Let $M \subset \mathbb{C}^n $ be an algebraic $n-1$-dimensional manifold given as vanishing hypersurface of a polynomial $F \in \mathbb{C}[x_1,..., x_n]$ of degree $d \ge 2$. The smoothness of $M$ can be characterized in pure algebraic terms by requiring that the gradient / normal vector $n_M(p):= (\frac{dF}{dx_1}(p), ..., \frac{dF}{dx_n}(p))$ is not zero for every $p \in M$. Note that since we assumed that $F$ has degree $d \ge 2$, $M$ is not a linear subspace and therefore $n_M(p)$ is not constant.
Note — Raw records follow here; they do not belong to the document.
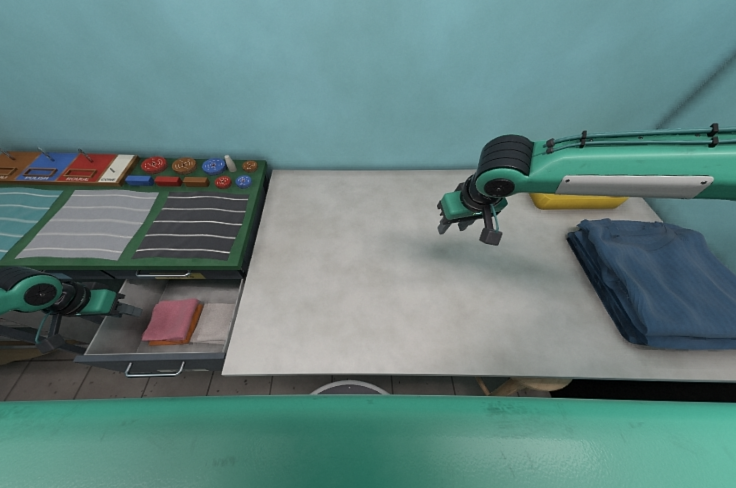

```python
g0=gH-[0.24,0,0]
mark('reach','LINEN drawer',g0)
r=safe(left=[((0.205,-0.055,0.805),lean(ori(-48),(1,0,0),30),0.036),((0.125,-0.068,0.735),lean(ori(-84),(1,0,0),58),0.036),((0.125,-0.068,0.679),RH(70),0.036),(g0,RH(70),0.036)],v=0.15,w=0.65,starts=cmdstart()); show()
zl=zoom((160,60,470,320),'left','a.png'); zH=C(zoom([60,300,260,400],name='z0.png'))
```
We call $M \to \mathbb{C}^n, \ p \mapsto n_M(p) $ the Gauss map.
Question: Why is it true that the restriction of the gradient $n_M$ to every algebraic curve $C \subset M$, ie $1$-dimensional algebraic submanifold, is not constant? I found a projective form of this claim in J. Harris' First Course in Algebraic Geometry at the end of page 188. There is clamed that the Gauss map
$$ \mathcal{G}_M: M \to \mathbb{P}^{n*}, \ \ p \mapsto [\frac{dF}{dx_1}(p): ... : \frac{dF}{dx_n}(p)]$$
is finite. Obviousy that's equivalent to the claim avove that no curve is contracted to a single point.
What I tried so far: the claim is that to every algebraic curve $C \subset M$ the composition $ C \hookrightarrow M \xrightarrow{n_M} \mathbb{C}^n $ cannot be constant.
Let $p \in M$ and $C$ a curve embedded in $M$ through $p$. Since $C$ is a $1$-algebraic manifold We can $C$ parametrize locally via a chart map $c: (- \epsilon, \epsilon) \to C, t \mapsto c(t):= (c_1(t),..., c_n(t)), c(0)=p$, for appropriate polynomials $c_k(t) \in \mathbb{C}[t]$. Since $ C \subset M$, the composition $F \circ c: t \mapsto F(c(t))$ is zero and therefore it's derivative $(F \circ c)'(t)= F'(c(t)) \cdot c'(t)$ is zero too. Note that $F'(p)= n_M(p)$ and $c'(t)$ is a non-zero tangent vector of $M$ at $c(t)$.
We obtain the non suprising fact that the normal vector $F'(p)=n_M(p)$ of $M$ is perpendicular to tangent vector $c'(t)$ along the curve $c(t)$. Assume that $n_M(p)$ is constant along $c(t)$.
If we can show that every curve $C$ in $M$ through $p$ is not contained it the affine space $p+ T_p M \cong p +\mathbb{C}^{n-1}$, we win but I not see any plausible reason for this to be true.
This is certainly false. Consider the cylinder $x^2+y^2=1$ in $\Bbb C^3$. (Any developable ruled surface will do.)